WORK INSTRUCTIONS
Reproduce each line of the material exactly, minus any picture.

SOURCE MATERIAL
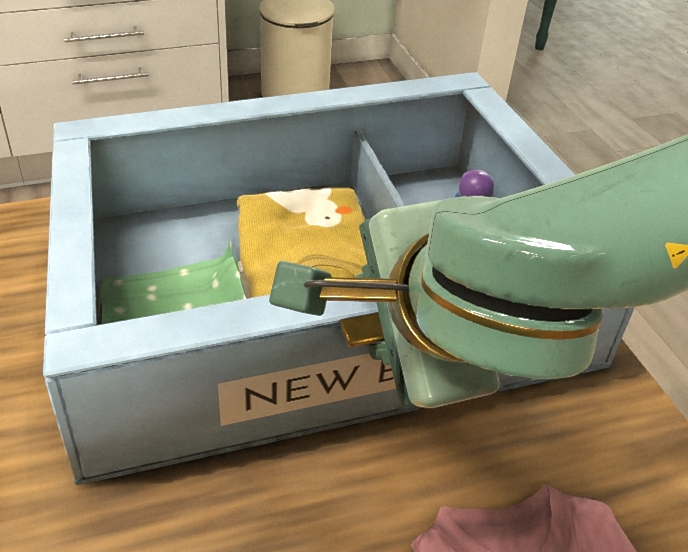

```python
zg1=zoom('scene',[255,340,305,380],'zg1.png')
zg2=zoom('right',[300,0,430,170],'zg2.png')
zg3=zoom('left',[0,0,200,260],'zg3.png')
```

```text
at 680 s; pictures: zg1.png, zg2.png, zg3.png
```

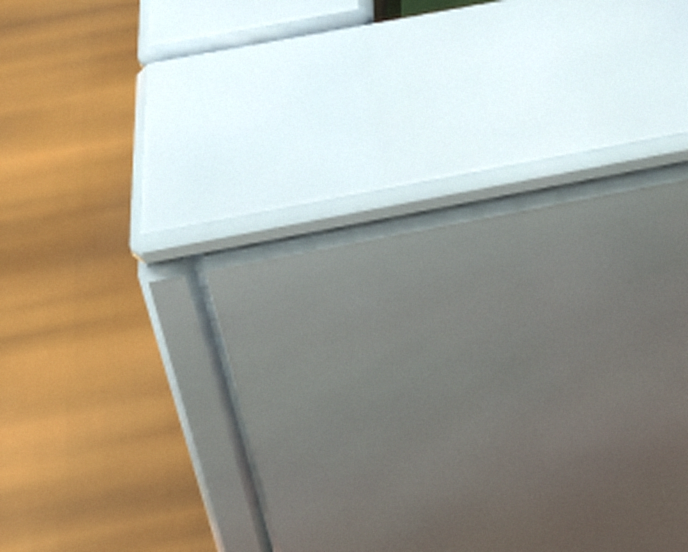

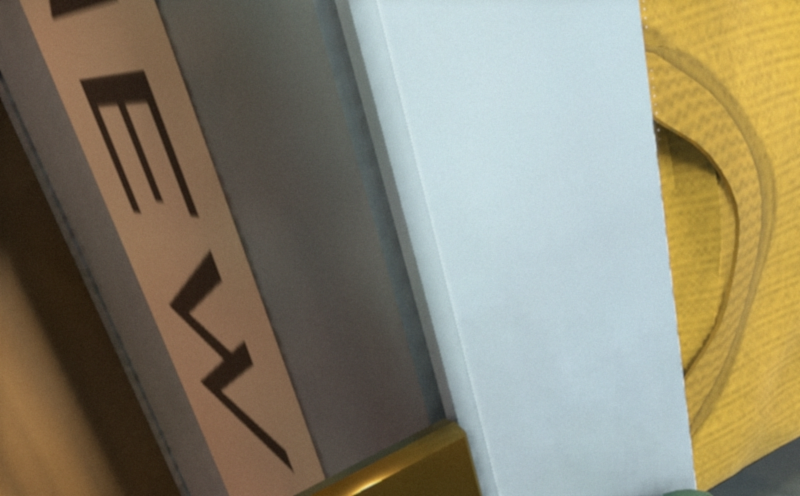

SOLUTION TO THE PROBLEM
```python
zg1=zoom('scene',[255,340,305,380],'zg1.png')
zg2=zoom('right',[300,0,430,170],'zg2.png')
zg3=zoom('left',[0,0,200,260],'zg3.png')
```

```text
at 680 s; pictures: zg1.png, zg2.png, zg3.png
```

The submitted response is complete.